Copyright © 2019, Emerald Publishing Limited


Editorial for creating, changing and coalescing ways of life with technologies

“Congealing” is a word that evokes senses of unpleasantness where perhaps something inviting had once been. It also implies that things are becoming less fluid and more rigid.

As we began organizing ETHICOMP 2018, we wanted a theme that reflected the impact of technologies on human cultures, practices and lives. Our initial draft of the theme was “Creating, Changing, and Congealing Ways of Life with Technologies.” And while we were eventually persuaded to use a more congenial way of putting the idea (it became “Creating, Changing, and Coalescing Ways of Life with Technologies”), in some ways, it remains true for us that “congealing,” and its connotations of something less pleasant, gets at the original idea. As we incorporate technologies into our practices, much attention is paid to how they change our ways of doing things. But technologies can also help ways of life set-up and harden like yesterday's leftovers – not appealing, yet difficult to budge and sometimes quite unhealthy. Once a particular process is built around a piece of technology, it can become entrenched and increasingly difficult to change. For a historical example, consider how difficult it was to adapt records and software on the eve of the 21st century in response to the so-called “Y2K” problem. In early software development, efficient use of memory was an important design consideration. It had become a standard practice to use a 2-digit field for the year, which would roll to from “99” to “00” in the year 2000, causing problems for date-dependent functions. Technologies can also reflect and reinforce existing cultural tendencies. For a recent example, consider the human resources software created by Amazon that used its existing hiring data to train a machine-learning system to rate applicants. The resulting system turned out to be biased against women applicants, downranking resumes that included the word “woman” or “women's.” Amazon ended up scrapping the project altogether. Because of these kinds of effects, we wanted to encourage people to think beyond well-worn paradigms like “technologies are disruptive” to consider other kinds of effects they can have.

As it happened, the imagery of “congealing” proved distasteful enough that the steering committee opted for a more neutral term. But even with the less-dramatic wording the conference ended up attracting a rich and diverse range of papers that examined technological issues from a variety of angles, exactly as we had hoped.

This diversity of approaches underscores the value of interdisciplinary inquiry into computing ethics. What we have in this special issue represents a cross-section of engagements with the impact of technologies on ways of life, and one that invites readers to consider both positive and negative effects in a staggering range of applications. From an empirical engagement, with the challenge of coming up with a “fair” algorithm, to an intersectional feminist examination of the Human Brain Project, to a philosophical analysis of how robotic technologies invite us to confront our assumptions about biological exceptionalism, these papers encourage readers to think carefully and critically about the social and ethical impacts of technologies on ways of life.

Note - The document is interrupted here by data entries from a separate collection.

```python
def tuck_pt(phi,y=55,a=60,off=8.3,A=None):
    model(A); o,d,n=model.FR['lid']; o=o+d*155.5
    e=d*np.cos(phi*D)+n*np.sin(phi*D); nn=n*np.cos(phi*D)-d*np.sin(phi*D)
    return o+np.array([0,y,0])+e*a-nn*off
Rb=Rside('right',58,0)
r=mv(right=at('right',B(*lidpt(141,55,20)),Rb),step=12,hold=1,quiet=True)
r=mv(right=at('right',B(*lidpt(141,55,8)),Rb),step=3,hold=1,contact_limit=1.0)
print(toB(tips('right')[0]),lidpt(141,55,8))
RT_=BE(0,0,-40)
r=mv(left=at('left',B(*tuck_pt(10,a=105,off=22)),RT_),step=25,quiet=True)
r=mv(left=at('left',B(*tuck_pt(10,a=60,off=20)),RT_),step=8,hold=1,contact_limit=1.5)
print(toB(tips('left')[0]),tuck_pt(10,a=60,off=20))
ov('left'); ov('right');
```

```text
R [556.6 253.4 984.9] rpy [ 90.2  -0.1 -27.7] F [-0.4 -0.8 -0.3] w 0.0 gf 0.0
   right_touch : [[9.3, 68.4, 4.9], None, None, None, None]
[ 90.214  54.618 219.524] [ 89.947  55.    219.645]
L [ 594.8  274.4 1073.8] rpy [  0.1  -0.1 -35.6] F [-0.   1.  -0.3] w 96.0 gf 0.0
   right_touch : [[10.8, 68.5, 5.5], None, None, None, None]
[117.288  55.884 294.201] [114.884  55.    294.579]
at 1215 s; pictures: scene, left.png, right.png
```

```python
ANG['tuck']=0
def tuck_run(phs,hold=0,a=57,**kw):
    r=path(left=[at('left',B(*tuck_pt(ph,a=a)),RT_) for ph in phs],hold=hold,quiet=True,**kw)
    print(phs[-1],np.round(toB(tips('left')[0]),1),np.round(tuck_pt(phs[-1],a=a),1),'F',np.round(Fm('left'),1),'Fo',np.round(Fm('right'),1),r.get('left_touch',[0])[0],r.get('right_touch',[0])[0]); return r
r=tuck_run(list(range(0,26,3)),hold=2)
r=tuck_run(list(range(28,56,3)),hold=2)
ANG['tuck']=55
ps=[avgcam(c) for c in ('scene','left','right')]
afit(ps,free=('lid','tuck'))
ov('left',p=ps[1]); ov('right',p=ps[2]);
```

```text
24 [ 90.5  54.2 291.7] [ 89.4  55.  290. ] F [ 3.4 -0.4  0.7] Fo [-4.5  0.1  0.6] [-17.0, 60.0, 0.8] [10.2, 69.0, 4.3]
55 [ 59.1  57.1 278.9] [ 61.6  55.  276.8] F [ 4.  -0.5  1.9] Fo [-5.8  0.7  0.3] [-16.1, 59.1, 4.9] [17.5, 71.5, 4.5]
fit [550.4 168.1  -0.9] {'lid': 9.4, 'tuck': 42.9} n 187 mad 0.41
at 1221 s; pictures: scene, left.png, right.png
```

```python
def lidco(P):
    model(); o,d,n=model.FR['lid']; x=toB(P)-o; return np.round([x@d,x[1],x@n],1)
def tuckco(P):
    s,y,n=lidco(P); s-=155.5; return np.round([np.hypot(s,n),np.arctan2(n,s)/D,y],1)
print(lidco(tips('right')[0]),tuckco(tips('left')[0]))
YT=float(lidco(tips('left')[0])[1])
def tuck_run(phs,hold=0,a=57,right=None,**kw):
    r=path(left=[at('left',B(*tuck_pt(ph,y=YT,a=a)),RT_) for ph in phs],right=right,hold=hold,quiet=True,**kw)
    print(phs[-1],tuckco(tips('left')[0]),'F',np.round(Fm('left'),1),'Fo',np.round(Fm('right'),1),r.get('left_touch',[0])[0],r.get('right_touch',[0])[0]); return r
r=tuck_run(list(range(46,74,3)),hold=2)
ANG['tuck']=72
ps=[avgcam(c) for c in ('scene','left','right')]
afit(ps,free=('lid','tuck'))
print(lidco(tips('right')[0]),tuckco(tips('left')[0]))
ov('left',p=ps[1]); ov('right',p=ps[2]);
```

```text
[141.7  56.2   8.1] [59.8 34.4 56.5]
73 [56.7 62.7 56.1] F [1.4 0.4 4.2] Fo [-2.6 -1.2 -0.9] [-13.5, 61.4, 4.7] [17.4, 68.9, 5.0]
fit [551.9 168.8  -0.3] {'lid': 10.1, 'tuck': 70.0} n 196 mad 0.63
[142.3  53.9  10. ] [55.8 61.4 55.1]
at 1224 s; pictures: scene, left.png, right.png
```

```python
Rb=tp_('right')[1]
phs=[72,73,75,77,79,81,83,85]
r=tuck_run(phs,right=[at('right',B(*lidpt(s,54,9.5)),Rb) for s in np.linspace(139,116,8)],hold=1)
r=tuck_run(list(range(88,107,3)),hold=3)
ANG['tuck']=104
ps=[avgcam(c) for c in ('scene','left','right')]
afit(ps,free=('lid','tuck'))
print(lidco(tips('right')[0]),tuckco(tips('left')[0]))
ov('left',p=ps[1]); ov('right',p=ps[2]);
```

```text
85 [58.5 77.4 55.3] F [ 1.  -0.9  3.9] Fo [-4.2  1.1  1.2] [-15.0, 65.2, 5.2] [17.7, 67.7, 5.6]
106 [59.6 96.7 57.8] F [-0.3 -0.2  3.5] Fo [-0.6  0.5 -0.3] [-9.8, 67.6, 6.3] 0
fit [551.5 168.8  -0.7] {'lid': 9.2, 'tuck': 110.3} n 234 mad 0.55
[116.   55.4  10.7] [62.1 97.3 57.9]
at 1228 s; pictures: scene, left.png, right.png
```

For this volume, we have, therefore, organized papers according to these three themes: Creating, Changing and Coalescing.

Creating

From papers that explore how technologies create ways of life, as in “technologies of the self and other,” which provides a detailed examination of how self-tracking technology affects interpersonal relationships, to an investigation of how gender informs work on the Human Brain Project, to a case for incorporating Responsible Research and Innovation (RRI) in additive manufacturing, these papers provide a wealth of resources for thinking about how ways of life can be (responsibly) created with the help of technologies.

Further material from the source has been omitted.